Es verhält sich mit dieser Nachricht ungefähr so wie mit dem Tigerkopf in dem dreiviertelkomischen Silvestersketch »Dinner for one«: Obwohl der treue Butler, der darin für seine alte, einsame Lady ein Jahresbankett inszeniert, ja eigentlich im Schlaf wie im Vollrausch durch den Saal navigieren kann, stolpert er doch bei jedem Vorbeigehen über jenes Hindernis, das an einer Stelle auf dem Fußboden lauert: Alle wissen es, aber niemand kann es sich merken. Und Veränderungen der diesbezüglichen Routinen gibt es schon gar nicht.

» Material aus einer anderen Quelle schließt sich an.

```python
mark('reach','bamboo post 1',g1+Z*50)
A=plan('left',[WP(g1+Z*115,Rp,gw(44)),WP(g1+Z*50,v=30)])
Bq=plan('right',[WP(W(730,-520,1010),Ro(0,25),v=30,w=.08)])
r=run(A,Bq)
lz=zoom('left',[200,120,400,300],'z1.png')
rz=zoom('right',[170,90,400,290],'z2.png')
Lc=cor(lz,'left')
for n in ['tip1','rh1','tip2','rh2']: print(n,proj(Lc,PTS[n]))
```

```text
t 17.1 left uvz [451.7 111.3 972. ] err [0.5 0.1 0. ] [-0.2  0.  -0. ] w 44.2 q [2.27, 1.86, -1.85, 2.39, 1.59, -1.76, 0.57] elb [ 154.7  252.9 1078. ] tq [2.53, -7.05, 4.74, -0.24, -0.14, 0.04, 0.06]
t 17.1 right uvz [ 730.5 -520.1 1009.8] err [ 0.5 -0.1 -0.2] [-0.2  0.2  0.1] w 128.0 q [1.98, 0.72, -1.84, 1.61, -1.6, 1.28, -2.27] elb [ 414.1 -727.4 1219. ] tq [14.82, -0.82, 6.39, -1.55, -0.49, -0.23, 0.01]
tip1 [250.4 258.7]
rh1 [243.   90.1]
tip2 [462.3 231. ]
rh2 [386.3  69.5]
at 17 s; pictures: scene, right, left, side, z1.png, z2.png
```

Stattdessen versandet diese wie die Dutzenden ähnlichen Meldungen, die mindestens im Zweiwochenrhythmus auftreten, irgendwo in den Kurznachrichten und im Kurzzeitgedächtnis. Bis, wenn es gut läuft, eine Talkshow ansteht: »Deutschland geht es gut - woher die gefühlte Unzufriedenheit«? Und selbst die gesellschaftliche Linke scheint sich zuweilen, um auf den Sketch zurückzukommen, mehr über das gemeuchelte Raubtier auf dem Fußboden zu ereifern als über die offenbar mangelhafte Arbeitsplatzsicherheit für jenen Haushaltsgehilfen - der ob seines fortgeschrittenen Alters längst im Ruhestand sein sollte.
Nichts ist so hartnäckig und erstaunlich wie eingeschliffene Denkroutinen. Warum übersetzt sich jenes theoretische Wissen um die Hermetik der Klassengesellschaft, das sich fast wöchentlich in all jenen Studien niederschlägt, partout nicht in allgemeines Bewusstsein? Vielleicht, weil es an Emotionen fehlt. Solche freizusetzen hat sich jetzt ein »Hashtag« im Internet vorgenommen.
Die Ursachen dieser brutalen Ordnung werden damit zwar ganz sicher nicht angegangen. Aber vielleicht führt diese Sammlung von Anekdoten aus dem Leben da unten zu einem heilsamen Moment der Irritation. So wie ja auch die Szene, in der jener Butler ausnahmsweise unfallfrei am Tigerkopf vorbeikommt und dann darüber erschrickt, nicht zu stolpern, zu den besseren Pointen jenes Sketchs gehört.